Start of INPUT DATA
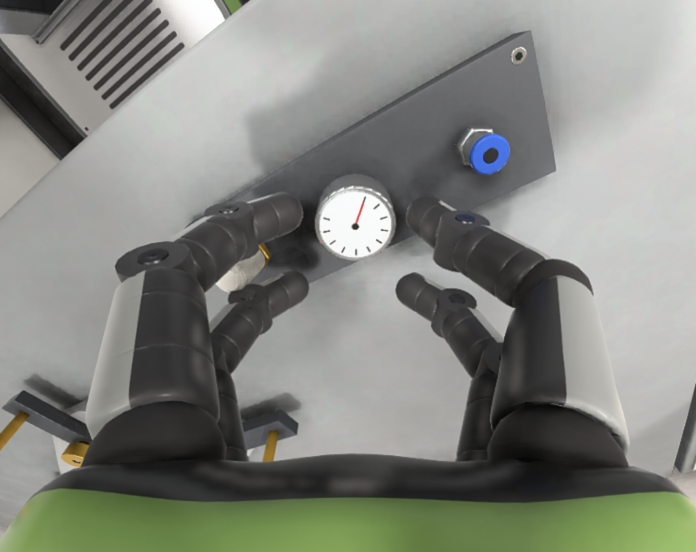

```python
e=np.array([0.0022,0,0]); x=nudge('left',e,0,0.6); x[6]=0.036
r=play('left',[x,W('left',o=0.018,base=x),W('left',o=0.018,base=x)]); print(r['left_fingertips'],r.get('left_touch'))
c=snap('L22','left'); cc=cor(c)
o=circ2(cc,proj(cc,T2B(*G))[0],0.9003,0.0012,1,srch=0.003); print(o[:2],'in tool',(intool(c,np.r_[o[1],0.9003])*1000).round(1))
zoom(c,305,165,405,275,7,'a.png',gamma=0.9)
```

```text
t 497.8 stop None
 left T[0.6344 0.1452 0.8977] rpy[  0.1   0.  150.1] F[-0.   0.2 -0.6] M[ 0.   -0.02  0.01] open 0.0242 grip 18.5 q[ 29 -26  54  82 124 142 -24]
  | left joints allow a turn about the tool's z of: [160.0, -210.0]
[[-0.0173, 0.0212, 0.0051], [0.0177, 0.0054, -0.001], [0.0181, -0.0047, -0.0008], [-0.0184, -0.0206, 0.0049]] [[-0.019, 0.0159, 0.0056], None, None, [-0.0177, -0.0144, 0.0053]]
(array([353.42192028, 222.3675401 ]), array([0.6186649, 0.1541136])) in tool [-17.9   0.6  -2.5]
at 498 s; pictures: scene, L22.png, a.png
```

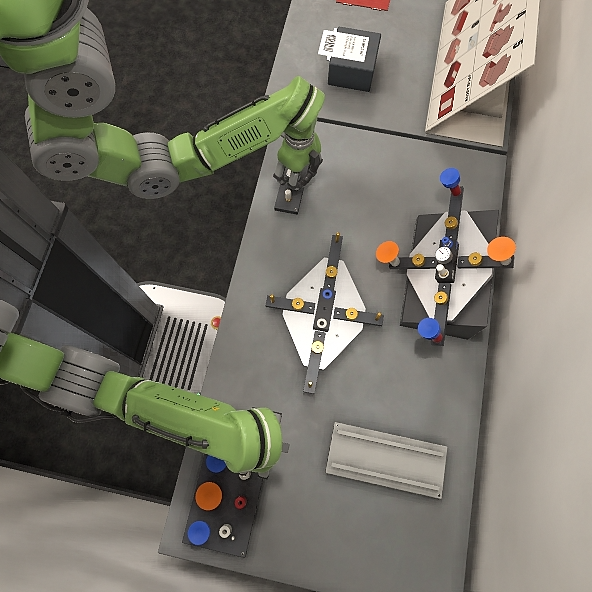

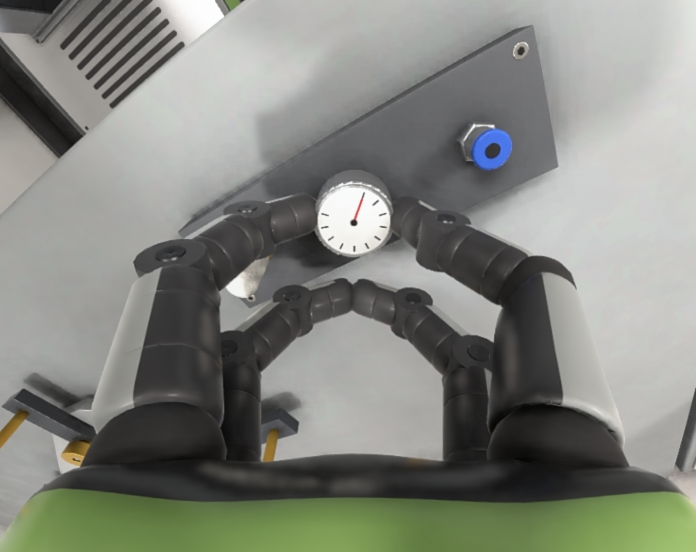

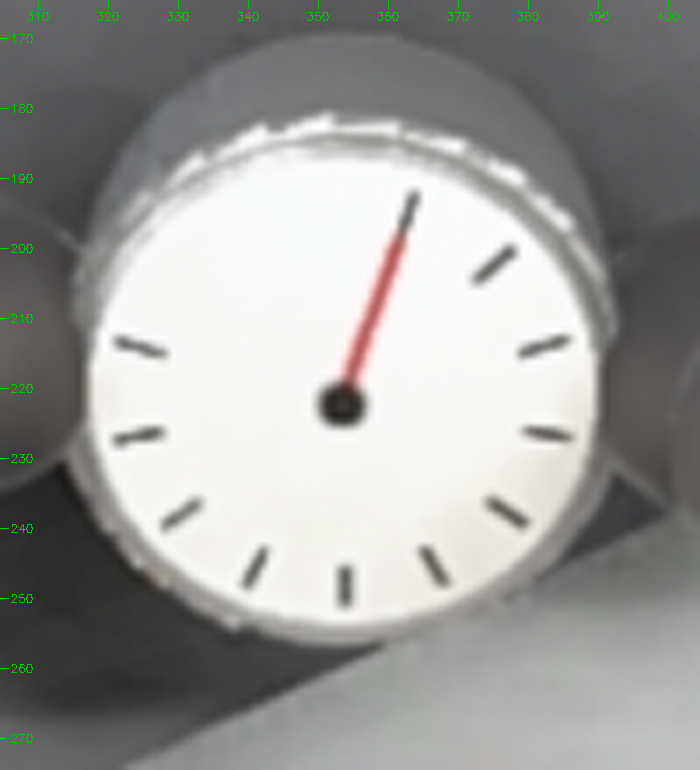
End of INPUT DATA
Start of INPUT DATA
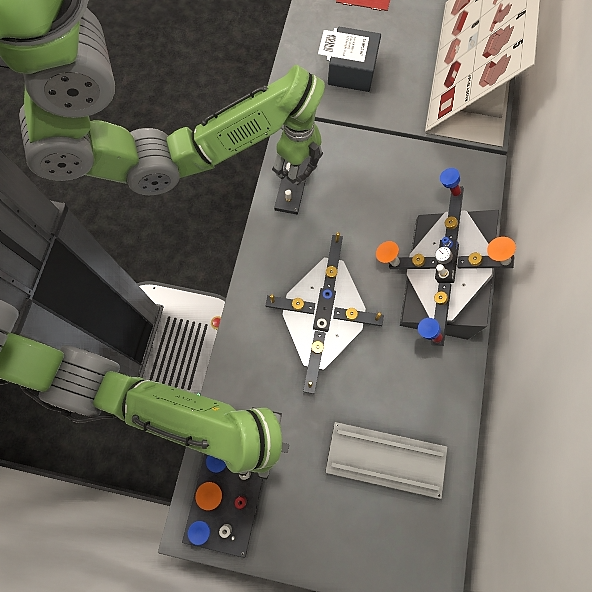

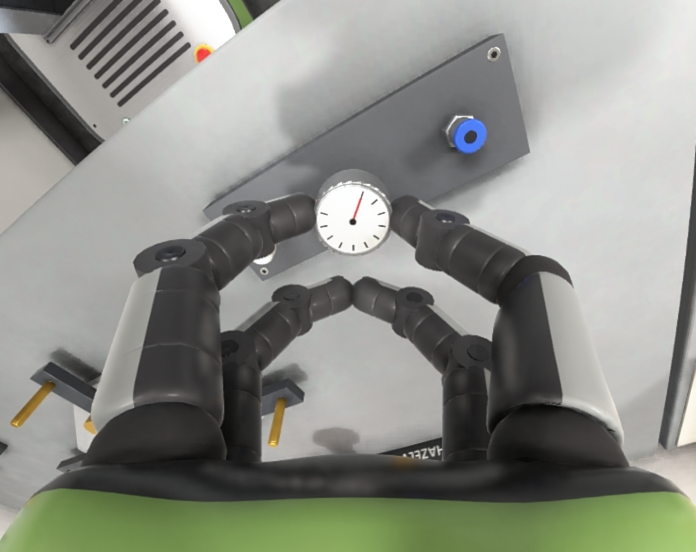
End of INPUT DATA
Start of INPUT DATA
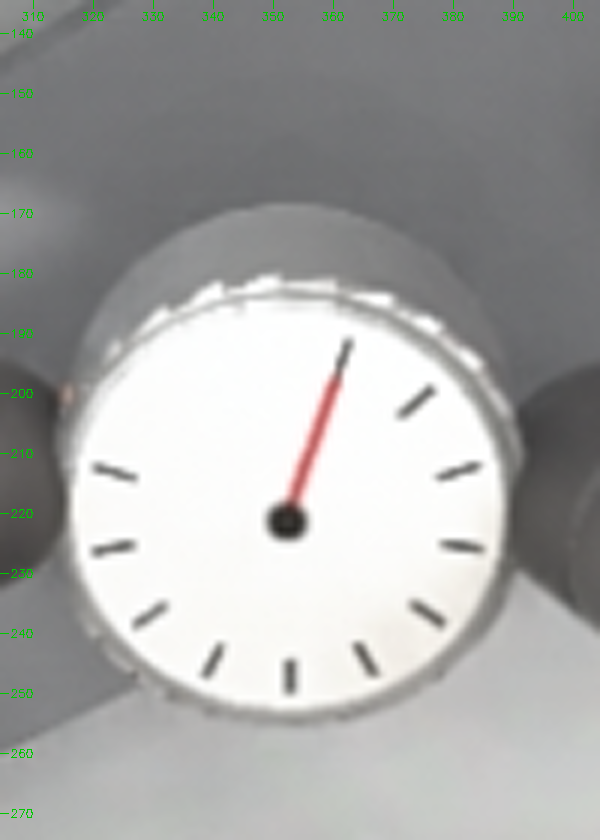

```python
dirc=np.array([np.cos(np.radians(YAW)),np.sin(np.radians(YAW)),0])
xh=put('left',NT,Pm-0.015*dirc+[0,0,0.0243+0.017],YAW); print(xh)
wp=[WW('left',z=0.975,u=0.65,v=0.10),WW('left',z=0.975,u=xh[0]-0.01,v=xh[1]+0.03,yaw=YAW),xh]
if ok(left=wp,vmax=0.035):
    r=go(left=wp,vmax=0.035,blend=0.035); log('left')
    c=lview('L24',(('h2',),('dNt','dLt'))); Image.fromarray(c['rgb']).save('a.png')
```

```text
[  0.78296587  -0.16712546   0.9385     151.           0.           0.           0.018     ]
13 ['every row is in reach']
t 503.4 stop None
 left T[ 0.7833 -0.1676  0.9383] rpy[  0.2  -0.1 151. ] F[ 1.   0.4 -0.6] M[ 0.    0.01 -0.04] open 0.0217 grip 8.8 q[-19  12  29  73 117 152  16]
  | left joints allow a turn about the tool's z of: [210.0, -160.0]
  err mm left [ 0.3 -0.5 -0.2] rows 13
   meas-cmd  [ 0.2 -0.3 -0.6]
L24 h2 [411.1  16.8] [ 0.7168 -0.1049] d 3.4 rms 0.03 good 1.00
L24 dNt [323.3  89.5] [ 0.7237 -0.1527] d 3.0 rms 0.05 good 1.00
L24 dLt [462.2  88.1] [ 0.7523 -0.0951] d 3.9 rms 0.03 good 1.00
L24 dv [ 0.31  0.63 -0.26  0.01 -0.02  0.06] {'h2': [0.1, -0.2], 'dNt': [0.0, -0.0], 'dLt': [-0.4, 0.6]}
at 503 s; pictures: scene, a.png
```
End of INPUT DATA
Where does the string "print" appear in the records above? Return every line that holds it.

r=play('left',[x,W('left',o=0.018,base=x),W('left',o=0.018,base=x)]); print(r['left_fingertips'],r.get('left_touch'))
o=circ2(cc,proj(cc,T2B(*G))[0],0.9003,0.0012,1,srch=0.003); print(o[:2],'in tool',(intool(c,np.r_[o[1],0.9003])*1000).round(1))
xh=put('left',NT,Pm-0.015*dirc+[0,0,0.0243+0.017],YAW); print(xh)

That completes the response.